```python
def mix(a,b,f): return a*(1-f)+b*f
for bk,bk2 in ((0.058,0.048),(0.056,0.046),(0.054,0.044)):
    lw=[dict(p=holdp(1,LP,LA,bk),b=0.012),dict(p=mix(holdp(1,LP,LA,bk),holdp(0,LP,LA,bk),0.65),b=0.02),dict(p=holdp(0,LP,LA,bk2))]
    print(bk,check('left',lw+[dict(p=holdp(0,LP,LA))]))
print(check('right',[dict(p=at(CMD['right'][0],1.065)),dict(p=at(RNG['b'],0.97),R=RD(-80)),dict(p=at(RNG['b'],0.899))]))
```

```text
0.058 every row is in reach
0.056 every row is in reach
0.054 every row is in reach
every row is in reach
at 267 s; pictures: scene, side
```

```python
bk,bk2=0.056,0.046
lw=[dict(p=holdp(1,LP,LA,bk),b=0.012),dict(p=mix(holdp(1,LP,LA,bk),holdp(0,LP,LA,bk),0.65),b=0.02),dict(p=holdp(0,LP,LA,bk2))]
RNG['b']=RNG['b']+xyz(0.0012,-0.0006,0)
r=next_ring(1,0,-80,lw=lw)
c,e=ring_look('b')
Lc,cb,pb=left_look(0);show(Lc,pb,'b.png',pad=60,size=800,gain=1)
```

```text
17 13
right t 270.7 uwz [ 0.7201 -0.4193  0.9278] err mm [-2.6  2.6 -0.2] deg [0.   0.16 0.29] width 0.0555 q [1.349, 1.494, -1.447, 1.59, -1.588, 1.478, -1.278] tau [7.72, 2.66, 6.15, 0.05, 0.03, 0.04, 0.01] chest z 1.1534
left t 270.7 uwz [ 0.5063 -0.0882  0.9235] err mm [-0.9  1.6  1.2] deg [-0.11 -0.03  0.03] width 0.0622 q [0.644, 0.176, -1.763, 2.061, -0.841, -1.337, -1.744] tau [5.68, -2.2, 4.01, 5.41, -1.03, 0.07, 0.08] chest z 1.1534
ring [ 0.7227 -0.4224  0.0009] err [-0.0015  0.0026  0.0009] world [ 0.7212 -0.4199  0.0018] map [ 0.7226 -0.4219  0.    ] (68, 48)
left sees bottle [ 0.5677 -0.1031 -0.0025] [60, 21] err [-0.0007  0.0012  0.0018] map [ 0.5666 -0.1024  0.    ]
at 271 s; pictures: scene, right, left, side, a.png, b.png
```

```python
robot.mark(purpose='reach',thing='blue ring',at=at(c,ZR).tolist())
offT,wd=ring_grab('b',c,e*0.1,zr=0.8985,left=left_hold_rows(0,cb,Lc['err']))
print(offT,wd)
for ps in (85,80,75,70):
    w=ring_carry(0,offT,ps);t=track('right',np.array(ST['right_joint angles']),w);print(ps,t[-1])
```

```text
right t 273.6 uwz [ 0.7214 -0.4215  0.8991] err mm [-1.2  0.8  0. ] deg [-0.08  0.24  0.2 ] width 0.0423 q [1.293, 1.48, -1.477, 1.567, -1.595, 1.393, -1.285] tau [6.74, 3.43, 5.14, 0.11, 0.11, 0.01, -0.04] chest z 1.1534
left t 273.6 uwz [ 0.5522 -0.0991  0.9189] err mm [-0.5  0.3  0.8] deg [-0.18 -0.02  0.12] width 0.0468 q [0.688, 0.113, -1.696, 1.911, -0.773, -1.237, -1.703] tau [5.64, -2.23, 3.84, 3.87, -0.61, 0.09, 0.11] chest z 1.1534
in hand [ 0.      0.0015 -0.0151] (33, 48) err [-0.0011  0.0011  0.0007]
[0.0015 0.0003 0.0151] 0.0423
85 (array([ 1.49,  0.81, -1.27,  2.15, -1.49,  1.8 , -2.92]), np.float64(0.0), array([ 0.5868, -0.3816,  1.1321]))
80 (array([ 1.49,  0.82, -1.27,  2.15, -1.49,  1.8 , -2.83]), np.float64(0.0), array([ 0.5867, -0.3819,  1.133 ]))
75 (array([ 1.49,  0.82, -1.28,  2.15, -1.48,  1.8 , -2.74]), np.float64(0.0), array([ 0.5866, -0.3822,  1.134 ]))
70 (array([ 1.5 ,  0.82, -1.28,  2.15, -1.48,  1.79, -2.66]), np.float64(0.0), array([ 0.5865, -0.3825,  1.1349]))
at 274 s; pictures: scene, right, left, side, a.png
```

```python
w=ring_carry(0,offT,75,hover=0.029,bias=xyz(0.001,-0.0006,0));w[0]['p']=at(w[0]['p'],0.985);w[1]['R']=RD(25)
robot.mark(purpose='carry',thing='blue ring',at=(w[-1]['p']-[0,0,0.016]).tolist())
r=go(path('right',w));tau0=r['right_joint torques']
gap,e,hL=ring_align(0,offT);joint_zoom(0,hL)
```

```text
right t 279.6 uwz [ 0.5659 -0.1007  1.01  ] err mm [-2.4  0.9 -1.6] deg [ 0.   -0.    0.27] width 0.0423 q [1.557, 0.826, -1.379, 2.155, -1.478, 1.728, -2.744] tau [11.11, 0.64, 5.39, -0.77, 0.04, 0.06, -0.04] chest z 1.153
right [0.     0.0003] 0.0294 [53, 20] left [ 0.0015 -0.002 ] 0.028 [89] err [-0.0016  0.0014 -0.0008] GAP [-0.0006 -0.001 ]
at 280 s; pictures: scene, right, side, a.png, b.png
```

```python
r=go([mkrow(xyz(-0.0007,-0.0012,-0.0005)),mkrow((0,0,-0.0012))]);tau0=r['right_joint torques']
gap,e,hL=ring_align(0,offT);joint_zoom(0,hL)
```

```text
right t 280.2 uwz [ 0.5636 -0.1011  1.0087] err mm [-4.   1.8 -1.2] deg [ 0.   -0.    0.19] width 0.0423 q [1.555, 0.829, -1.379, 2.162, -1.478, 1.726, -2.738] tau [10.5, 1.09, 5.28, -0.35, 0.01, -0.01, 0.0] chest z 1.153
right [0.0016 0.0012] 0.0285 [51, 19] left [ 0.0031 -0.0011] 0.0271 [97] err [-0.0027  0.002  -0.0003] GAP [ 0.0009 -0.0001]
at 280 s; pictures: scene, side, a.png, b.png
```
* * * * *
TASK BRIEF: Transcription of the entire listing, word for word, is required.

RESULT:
```python
def mix(a,b,f): return a*(1-f)+b*f
for bk,bk2 in ((0.058,0.048),(0.056,0.046),(0.054,0.044)):
    lw=[dict(p=holdp(1,LP,LA,bk),b=0.012),dict(p=mix(holdp(1,LP,LA,bk),holdp(0,LP,LA,bk),0.65),b=0.02),dict(p=holdp(0,LP,LA,bk2))]
    print(bk,check('left',lw+[dict(p=holdp(0,LP,LA))]))
print(check('right',[dict(p=at(CMD['right'][0],1.065)),dict(p=at(RNG['b'],0.97),R=RD(-80)),dict(p=at(RNG['b'],0.899))]))
```

```text
0.058 every row is in reach
0.056 every row is in reach
0.054 every row is in reach
every row is in reach
at 267 s; pictures: scene, side
```

```python
bk,bk2=0.056,0.046
lw=[dict(p=holdp(1,LP,LA,bk),b=0.012),dict(p=mix(holdp(1,LP,LA,bk),holdp(0,LP,LA,bk),0.65),b=0.02),dict(p=holdp(0,LP,LA,bk2))]
RNG['b']=RNG['b']+xyz(0.0012,-0.0006,0)
r=next_ring(1,0,-80,lw=lw)
c,e=ring_look('b')
Lc,cb,pb=left_look(0);show(Lc,pb,'b.png',pad=60,size=800,gain=1)
```

```text
17 13
right t 270.7 uwz [ 0.7201 -0.4193  0.9278] err mm [-2.6  2.6 -0.2] deg [0.   0.16 0.29] width 0.0555 q [1.349, 1.494, -1.447, 1.59, -1.588, 1.478, -1.278] tau [7.72, 2.66, 6.15, 0.05, 0.03, 0.04, 0.01] chest z 1.1534
left t 270.7 uwz [ 0.5063 -0.0882  0.9235] err mm [-0.9  1.6  1.2] deg [-0.11 -0.03  0.03] width 0.0622 q [0.644, 0.176, -1.763, 2.061, -0.841, -1.337, -1.744] tau [5.68, -2.2, 4.01, 5.41, -1.03, 0.07, 0.08] chest z 1.1534
ring [ 0.7227 -0.4224  0.0009] err [-0.0015  0.0026  0.0009] world [ 0.7212 -0.4199  0.0018] map [ 0.7226 -0.4219  0.    ] (68, 48)
left sees bottle [ 0.5677 -0.1031 -0.0025] [60, 21] err [-0.0007  0.0012  0.0018] map [ 0.5666 -0.1024  0.    ]
at 271 s; pictures: scene, right, left, side, a.png, b.png
```

```python
robot.mark(purpose='reach',thing='blue ring',at=at(c,ZR).tolist())
offT,wd=ring_grab('b',c,e*0.1,zr=0.8985,left=left_hold_rows(0,cb,Lc['err']))
print(offT,wd)
for ps in (85,80,75,70):
    w=ring_carry(0,offT,ps);t=track('right',np.array(ST['right_joint angles']),w);print(ps,t[-1])
```

```text
right t 273.6 uwz [ 0.7214 -0.4215  0.8991] err mm [-1.2  0.8  0. ] deg [-0.08  0.24  0.2 ] width 0.0423 q [1.293, 1.48, -1.477, 1.567, -1.595, 1.393, -1.285] tau [6.74, 3.43, 5.14, 0.11, 0.11, 0.01, -0.04] chest z 1.1534
left t 273.6 uwz [ 0.5522 -0.0991  0.9189] err mm [-0.5  0.3  0.8] deg [-0.18 -0.02  0.12] width 0.0468 q [0.688, 0.113, -1.696, 1.911, -0.773, -1.237, -1.703] tau [5.64, -2.23, 3.84, 3.87, -0.61, 0.09, 0.11] chest z 1.1534
in hand [ 0.      0.0015 -0.0151] (33, 48) err [-0.0011  0.0011  0.0007]
[0.0015 0.0003 0.0151] 0.0423
85 (array([ 1.49,  0.81, -1.27,  2.15, -1.49,  1.8 , -2.92]), np.float64(0.0), array([ 0.5868, -0.3816,  1.1321]))
80 (array([ 1.49,  0.82, -1.27,  2.15, -1.49,  1.8 , -2.83]), np.float64(0.0), array([ 0.5867, -0.3819,  1.133 ]))
75 (array([ 1.49,  0.82, -1.28,  2.15, -1.48,  1.8 , -2.74]), np.float64(0.0), array([ 0.5866, -0.3822,  1.134 ]))
70 (array([ 1.5 ,  0.82, -1.28,  2.15, -1.48,  1.79, -2.66]), np.float64(0.0), array([ 0.5865, -0.3825,  1.1349]))
at 274 s; pictures: scene, right, left, side, a.png
```

```python
w=ring_carry(0,offT,75,hover=0.029,bias=xyz(0.001,-0.0006,0));w[0]['p']=at(w[0]['p'],0.985);w[1]['R']=RD(25)
robot.mark(purpose='carry',thing='blue ring',at=(w[-1]['p']-[0,0,0.016]).tolist())
r=go(path('right',w));tau0=r['right_joint torques']
gap,e,hL=ring_align(0,offT);joint_zoom(0,hL)
```

```text
right t 279.6 uwz [ 0.5659 -0.1007  1.01  ] err mm [-2.4  0.9 -1.6] deg [ 0.   -0.    0.27] width 0.0423 q [1.557, 0.826, -1.379, 2.155, -1.478, 1.728, -2.744] tau [11.11, 0.64, 5.39, -0.77, 0.04, 0.06, -0.04] chest z 1.153
right [0.     0.0003] 0.0294 [53, 20] left [ 0.0015 -0.002 ] 0.028 [89] err [-0.0016  0.0014 -0.0008] GAP [-0.0006 -0.001 ]
at 280 s; pictures: scene, right, side, a.png, b.png
```

```python
r=go([mkrow(xyz(-0.0007,-0.0012,-0.0005)),mkrow((0,0,-0.0012))]);tau0=r['right_joint torques']
gap,e,hL=ring_align(0,offT);joint_zoom(0,hL)
```

```text
right t 280.2 uwz [ 0.5636 -0.1011  1.0087] err mm [-4.   1.8 -1.2] deg [ 0.   -0.    0.19] width 0.0423 q [1.555, 0.829, -1.379, 2.162, -1.478, 1.726, -2.738] tau [10.5, 1.09, 5.28, -0.35, 0.01, -0.01, 0.0] chest z 1.153
right [0.0016 0.0012] 0.0285 [51, 19] left [ 0.0031 -0.0011] 0.0271 [97] err [-0.0027  0.002  -0.0003] GAP [ 0.0009 -0.0001]
at 280 s; pictures: scene, side, a.png, b.png
```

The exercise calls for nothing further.